Aspettare il divorzio dei tuoi genitori, anche se doloroso, aspettare di poter scoprire l'amicizia mentre le tue gambe spingono verso l'alto, seduto sull'altalena, aspettare tua madre davanti all'uscita di scuola finché non sei l'unico rimasto e hai seguito con la coda dell'occhio tutti i tuoi compagni, mano nella mano, tornare a casa. Aspettare la prima cotta alle elementari, come i tuoi amici, ma non vederla arrivare da nessun angolo, se non al tuo fianco. E urlare nel cuscino senza riuscire a capire neanche te stesso. Aspettare che qualcuno ti trovi, mentre sei nascosto, aspettare che qualcuno ti faccia quella domanda, perché da solo non riusciresti. Aspettare finché il tempo di un ricordo si fa così lontano da iniziare a vederlo sgretolarsi anno dopo anno. Il desiderio di dimenticare.

«Per ripagarti allora... » Dustin lascia scivolare la bretella dello zaino, appoggiandolo con un tonfo a terra, sulla stradina ancora bagnata dalla pioggia «Porca puttana é bagnato!» impreca contro sé stesso, subito dopo essersene reso conto. Il viso si contrae in una smorfia che sembra durare solo pochi secondi.
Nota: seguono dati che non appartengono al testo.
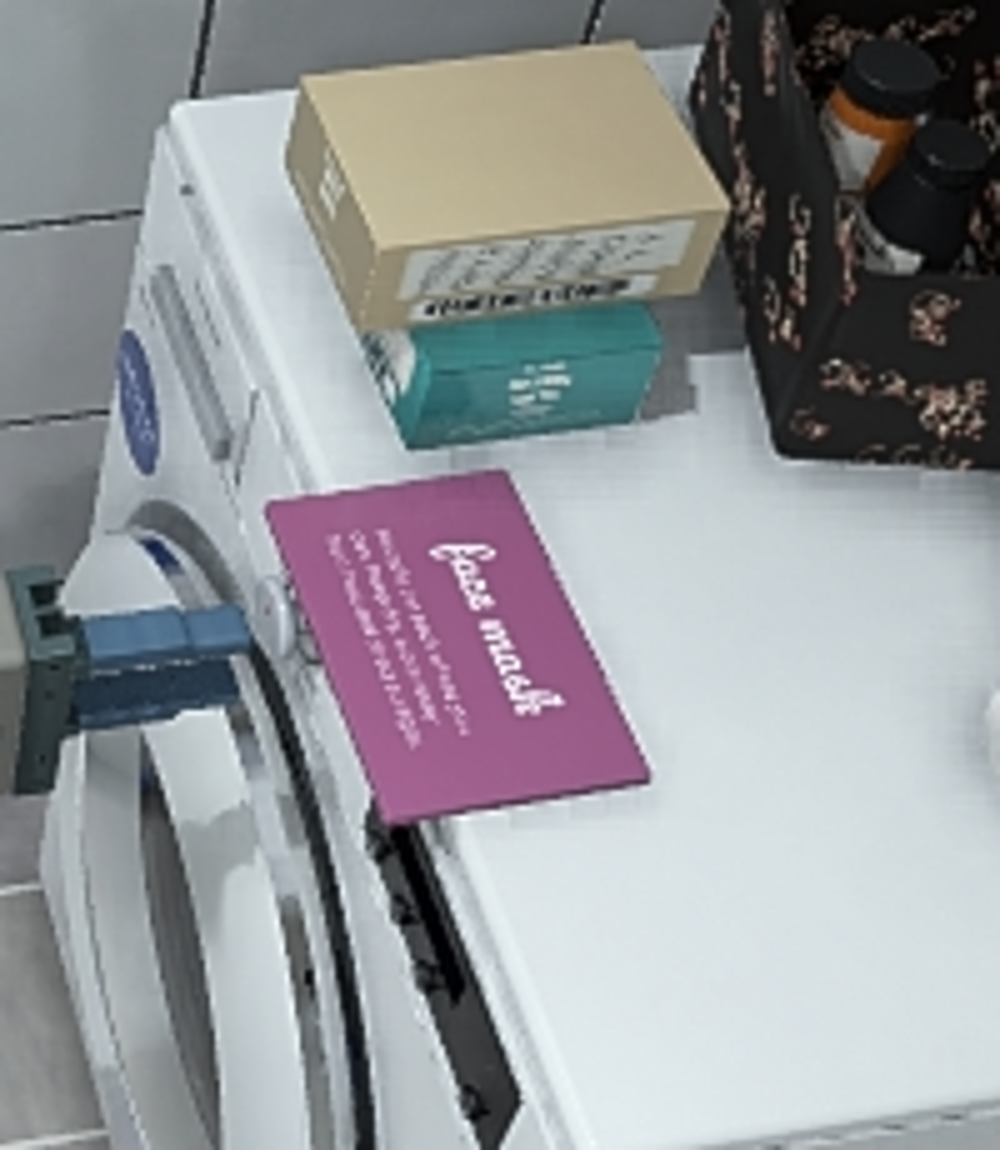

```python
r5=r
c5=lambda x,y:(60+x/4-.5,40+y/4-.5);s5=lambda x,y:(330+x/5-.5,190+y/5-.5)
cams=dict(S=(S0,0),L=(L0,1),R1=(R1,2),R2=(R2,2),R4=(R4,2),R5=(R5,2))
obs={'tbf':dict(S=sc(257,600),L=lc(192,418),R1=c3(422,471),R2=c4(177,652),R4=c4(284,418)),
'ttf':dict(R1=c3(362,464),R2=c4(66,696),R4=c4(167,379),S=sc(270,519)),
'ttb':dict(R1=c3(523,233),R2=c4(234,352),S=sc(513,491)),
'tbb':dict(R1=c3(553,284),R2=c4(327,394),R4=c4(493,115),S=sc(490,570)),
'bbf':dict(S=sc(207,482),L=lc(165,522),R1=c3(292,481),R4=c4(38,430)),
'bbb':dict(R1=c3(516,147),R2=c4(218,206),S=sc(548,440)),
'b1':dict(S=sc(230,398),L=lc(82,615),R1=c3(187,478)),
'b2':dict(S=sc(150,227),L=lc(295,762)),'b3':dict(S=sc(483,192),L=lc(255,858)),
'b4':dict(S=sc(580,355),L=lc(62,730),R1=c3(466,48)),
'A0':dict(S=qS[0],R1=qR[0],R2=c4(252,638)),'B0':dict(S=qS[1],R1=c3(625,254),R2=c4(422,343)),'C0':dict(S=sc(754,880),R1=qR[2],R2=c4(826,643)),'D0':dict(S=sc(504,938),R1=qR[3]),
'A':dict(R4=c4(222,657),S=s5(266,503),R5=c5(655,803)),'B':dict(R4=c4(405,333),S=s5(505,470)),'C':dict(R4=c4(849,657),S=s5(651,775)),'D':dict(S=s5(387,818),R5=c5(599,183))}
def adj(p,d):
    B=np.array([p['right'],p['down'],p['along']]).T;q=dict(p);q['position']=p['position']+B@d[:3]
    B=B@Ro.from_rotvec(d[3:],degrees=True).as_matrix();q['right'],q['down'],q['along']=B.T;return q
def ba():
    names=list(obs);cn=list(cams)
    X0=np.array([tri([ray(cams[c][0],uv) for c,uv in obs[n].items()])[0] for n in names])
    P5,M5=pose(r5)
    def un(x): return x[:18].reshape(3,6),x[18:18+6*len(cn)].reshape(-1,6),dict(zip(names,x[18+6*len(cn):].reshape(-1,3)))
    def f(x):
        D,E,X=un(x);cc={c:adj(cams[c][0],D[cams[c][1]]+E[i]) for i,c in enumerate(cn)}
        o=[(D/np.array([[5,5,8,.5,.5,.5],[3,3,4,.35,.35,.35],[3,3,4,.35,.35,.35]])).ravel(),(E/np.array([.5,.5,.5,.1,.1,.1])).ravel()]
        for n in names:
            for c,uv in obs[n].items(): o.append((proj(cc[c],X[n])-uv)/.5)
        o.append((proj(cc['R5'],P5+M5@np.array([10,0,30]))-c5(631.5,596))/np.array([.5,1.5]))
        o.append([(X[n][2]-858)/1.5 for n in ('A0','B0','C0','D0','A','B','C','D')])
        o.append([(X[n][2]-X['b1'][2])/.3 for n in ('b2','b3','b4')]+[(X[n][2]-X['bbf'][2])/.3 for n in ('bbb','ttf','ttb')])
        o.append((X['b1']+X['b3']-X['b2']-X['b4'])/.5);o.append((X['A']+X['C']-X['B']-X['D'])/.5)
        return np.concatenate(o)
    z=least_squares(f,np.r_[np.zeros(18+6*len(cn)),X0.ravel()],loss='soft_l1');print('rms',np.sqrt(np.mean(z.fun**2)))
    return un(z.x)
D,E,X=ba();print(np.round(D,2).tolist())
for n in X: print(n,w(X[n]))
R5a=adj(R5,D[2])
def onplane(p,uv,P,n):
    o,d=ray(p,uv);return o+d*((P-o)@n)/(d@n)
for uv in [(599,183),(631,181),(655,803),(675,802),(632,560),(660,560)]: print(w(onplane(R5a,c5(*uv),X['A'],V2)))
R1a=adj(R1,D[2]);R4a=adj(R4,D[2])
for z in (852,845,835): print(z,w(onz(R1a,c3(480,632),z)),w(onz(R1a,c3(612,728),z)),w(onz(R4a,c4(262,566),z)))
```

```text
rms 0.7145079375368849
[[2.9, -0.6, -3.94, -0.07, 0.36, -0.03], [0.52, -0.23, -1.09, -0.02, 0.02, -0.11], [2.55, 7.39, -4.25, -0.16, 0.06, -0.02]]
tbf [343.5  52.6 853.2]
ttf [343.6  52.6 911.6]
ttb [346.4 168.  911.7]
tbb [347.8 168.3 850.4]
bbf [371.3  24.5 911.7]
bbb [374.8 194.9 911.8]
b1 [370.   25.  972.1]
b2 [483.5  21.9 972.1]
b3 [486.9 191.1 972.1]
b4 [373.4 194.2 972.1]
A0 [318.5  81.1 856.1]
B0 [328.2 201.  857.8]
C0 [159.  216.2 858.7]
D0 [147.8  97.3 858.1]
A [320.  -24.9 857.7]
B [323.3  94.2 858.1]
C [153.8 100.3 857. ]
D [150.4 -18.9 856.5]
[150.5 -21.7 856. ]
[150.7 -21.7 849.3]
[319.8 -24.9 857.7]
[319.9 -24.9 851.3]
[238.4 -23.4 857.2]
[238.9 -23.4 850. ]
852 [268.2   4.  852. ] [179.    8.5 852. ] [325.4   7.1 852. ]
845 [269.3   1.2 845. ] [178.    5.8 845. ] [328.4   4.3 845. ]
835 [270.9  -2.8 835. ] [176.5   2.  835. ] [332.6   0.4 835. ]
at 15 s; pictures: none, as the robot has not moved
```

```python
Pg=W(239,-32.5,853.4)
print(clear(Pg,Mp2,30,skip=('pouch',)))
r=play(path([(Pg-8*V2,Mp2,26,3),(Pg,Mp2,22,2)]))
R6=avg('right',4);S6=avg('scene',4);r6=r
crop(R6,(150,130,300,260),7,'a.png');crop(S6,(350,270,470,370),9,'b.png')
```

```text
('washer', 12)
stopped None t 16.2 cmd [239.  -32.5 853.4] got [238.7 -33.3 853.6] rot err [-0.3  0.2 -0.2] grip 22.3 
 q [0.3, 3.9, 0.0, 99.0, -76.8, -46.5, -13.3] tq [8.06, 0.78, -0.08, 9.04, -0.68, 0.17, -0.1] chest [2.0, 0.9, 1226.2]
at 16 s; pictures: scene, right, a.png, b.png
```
Dustin alza il capo verso di me e mi sorride. Senza che io possa controllarlo, sorrido di rimando, felice di averlo lì con me. Dopodiché infila le mani nel suo zaino e lo osservo tirar fuori tutto fuorché, sembrerebbe, ciò che cerca.
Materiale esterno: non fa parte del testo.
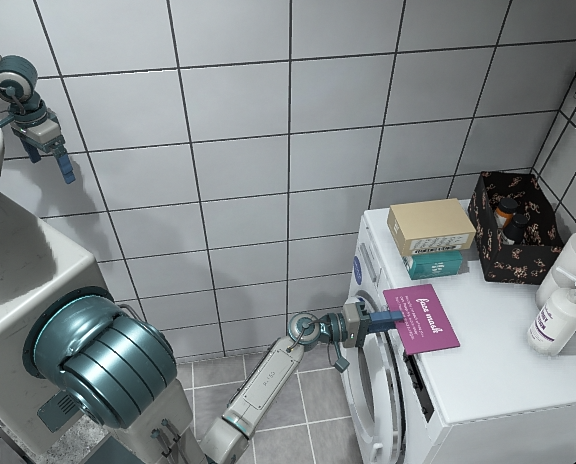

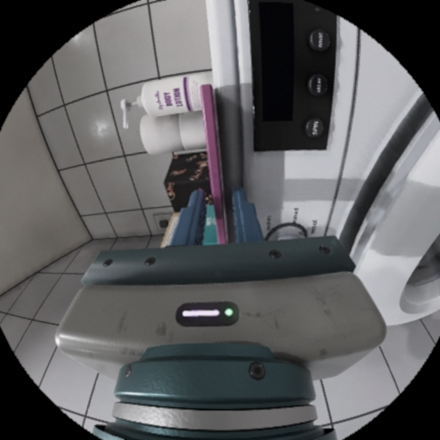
«Ma che hai lì dentro?» chiedo sporgendomi, mentre lui sembra impegnato nella ricerca. Barrette intere di cioccolato, strisce di liquirizia, cioccolatini, il suo zaino sembra il ripostiglio della befana.

«Per sicurezza, Will, è tutto per la tutela delle mie energie» risponde tirando fuori una manciata di caramelle alla menta.

Una risata sincera fuoriesce dalla mia bocca e per qualche secondo, sembro veramente dimenticarmi di tutto, in compagnia di Dustin «Quindi pensi che la signora Wheeler ci farà morire di fame la vigilia di Natale?»

«Ah non lo so, ma cenare tardi non fa per me!» risponde porgendo dalla mano le stesse caramelle alla menta, verso di me. Improvvisamente ricordo e sono grato di averlo lì con me.